想像力が豊かで内気なシーリアは、優しい母親・ミリアムや、周囲の人々に温かく見守られて不自由のない少女時代を過ごします。
やがて、美しく成長したシーリアは…、穏やかで堅実なピーターと婚約していたのにも関わらず、突如現れたダーモットから猛アプローチを受けるうちに、彼に惹かれていき・・。
本書はメアリ・ウェストマコット名義で描かれたロマンス小説(ミステリでない方のクリスティー)シリーズの一つで、クリスティーの自伝的な内容といわれているようですね。

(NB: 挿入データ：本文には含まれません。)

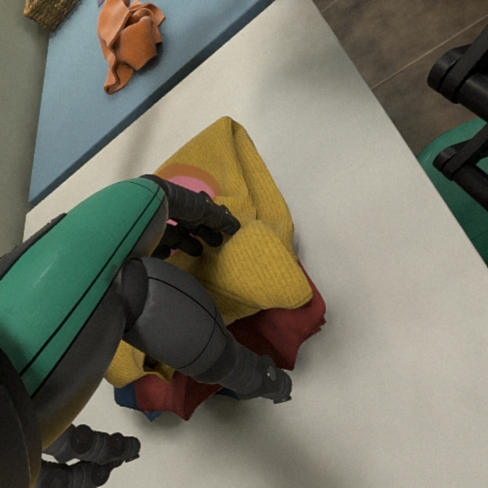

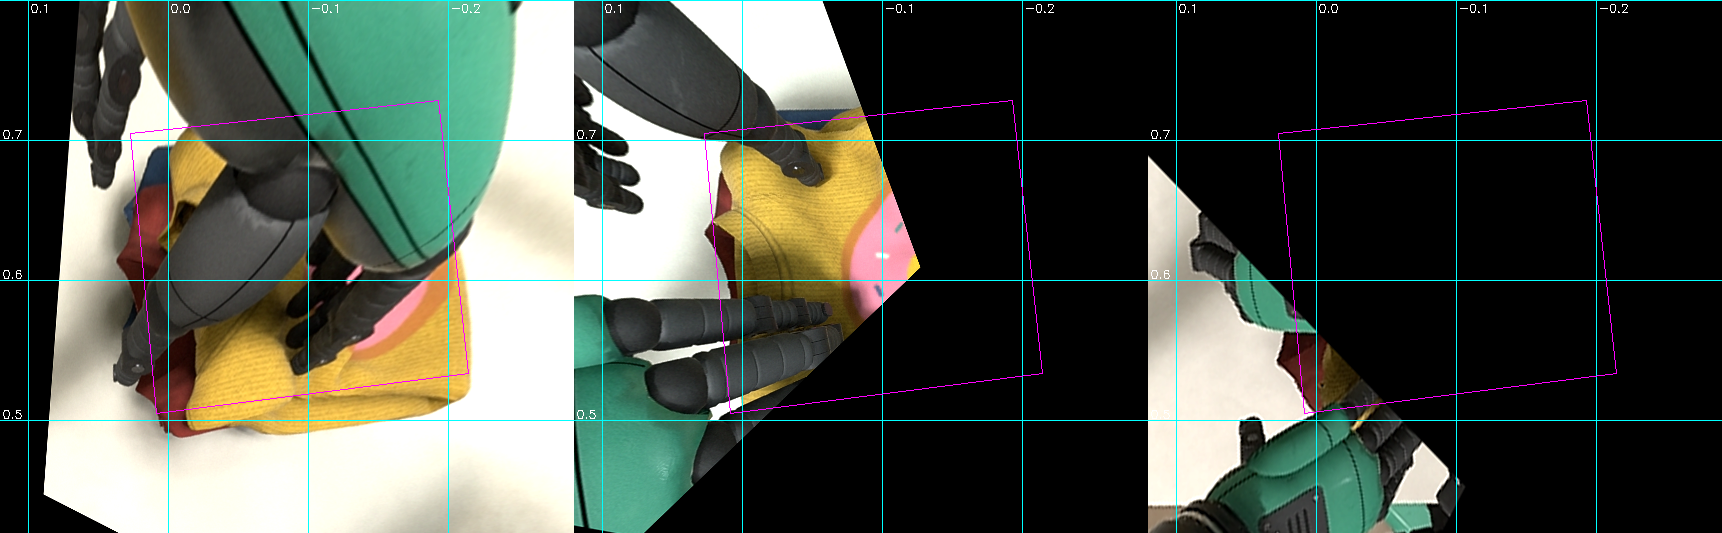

冒頭では、とある肖像画家が、今にも自殺してしまいそうな女性(シーリア)と知り合い、その彼女から聞いた半生を“知人の作家・メアリー”に物語にしてほしいと依頼する、というところから入っていて、そこからシーリアの長い物語が幕を開けるという構成です。
シーリアの子ども時代にかなりのページが割かれていて、そこがちょっと冗長に思われがちですが、ここで彼女のバックボーンがしっかりと描かれていることによって、その後の展開におけるシーリアの価値観への理解に繋がるのかな・・と思いました。
そして、問題の(?)ダーモットが登場してからはもう危惧した通りの展開というか、無駄だとわかっていても、シーリアの母・ミリアムと同じような気持ちで“ダーモットはやめておけ!”と思いながら読みました。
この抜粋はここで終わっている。